Real-time Insights Into App Delivery with Ansible Tower Data in Splunk

September 26, 2016 by Dylan Silva


Here at Ansible by Red Hat, we’re always looking for ways to make Ansible more useful when automating all the things.

That being said, most people know this UI when they see it:


When we ask Ansible users about their favorite tools, Splunk is a very common answer. Splunk software is at its most powerful when it is used to aggregate and correlate data from numerous sources across your environment. However, there hasn't been an easy way to use Splunk to analyze data from Ansible Tower job runs.

Not any longer. Today we’re happy to announce the result of our latest integration project - the Ansible Tower App for Splunk.


The value of analytics platforms such as Splunk, is the ability to collect and correlate machine data including environment events with the actions that caused them. Application lifecycle management teams need the ability to correlate deployment-related data (i.e. Tower job runs) with host events (i.e. system and service logs).

Picture the following scenario:
A development team is working to release a new version of their application.

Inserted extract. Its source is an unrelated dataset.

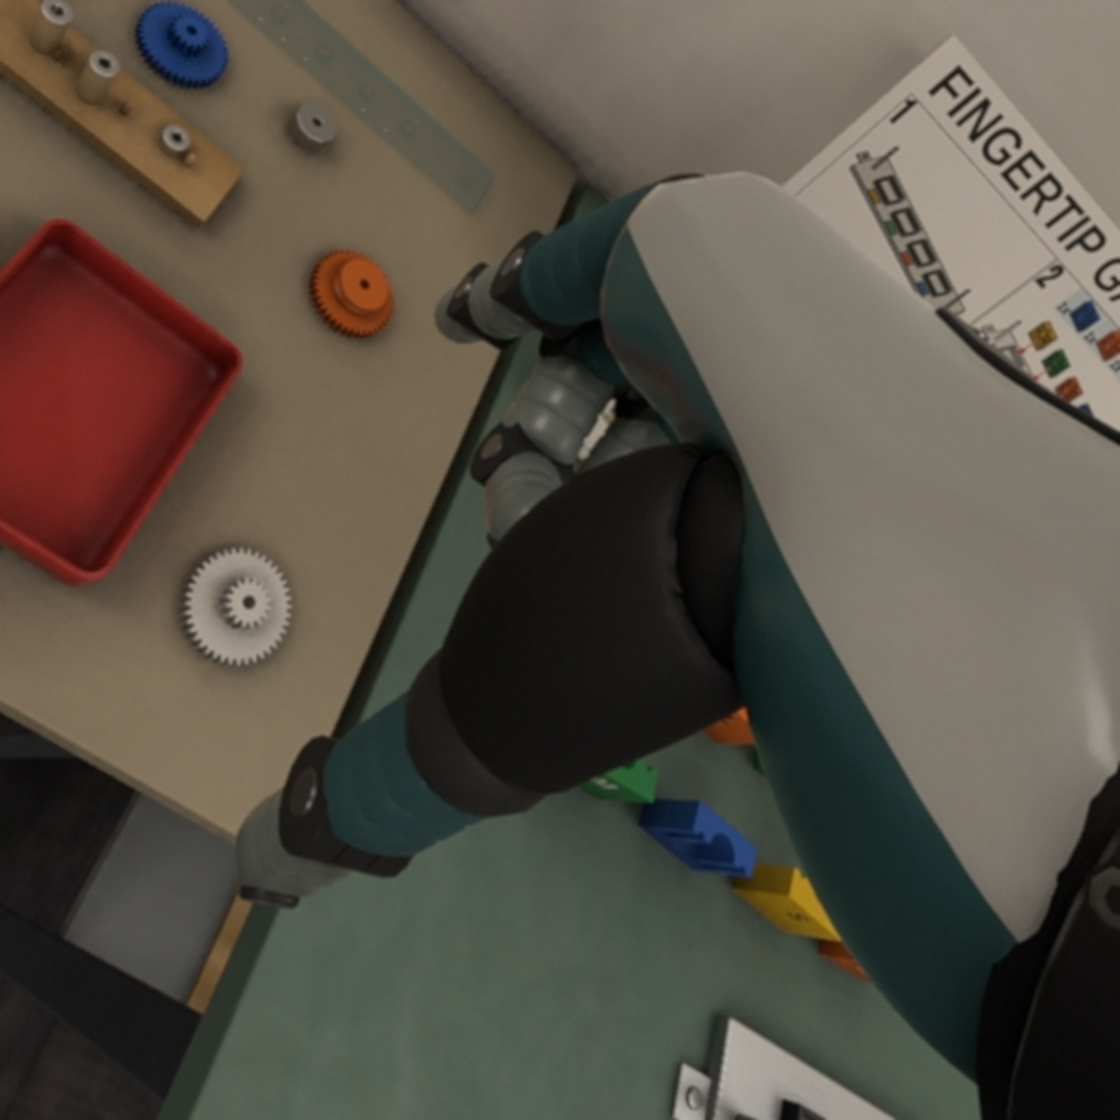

What is the easiest way for a team to validate the success of the application deployment process?

The Ansible Tower app for Splunk allows a team to deploy the updated application using Tower and automatically generate a report in Splunk detailing all of the impacted hosts. This Splunk report could include any information known to Tower, such as: job name, target hosts, app version on each host, etc., as well as any other data that Splunk knows about those hosts from other sources.



The Ansible Tower App for Splunk provides:

    Hosts that are in inventory can be extracted using Splunk software to show installed packages, running services and factual system level data related to the host.

    Analyze data run on previous jobs, to determine why a version is not in sync with others in the same environment.

    Perform application upgrades based on data analyzed with Splunk software, demonstrating the value of analytical reporting on deployment data.

But how, you may ask, do we do it? It's the Tower API put to more work:
This app is not getting data into Splunk by a forwarder parsing logs. Oh no, it’s pulling the data out of Tower via the RESTful API. By design, all of Tower’s UI functions are back-ended by its own API.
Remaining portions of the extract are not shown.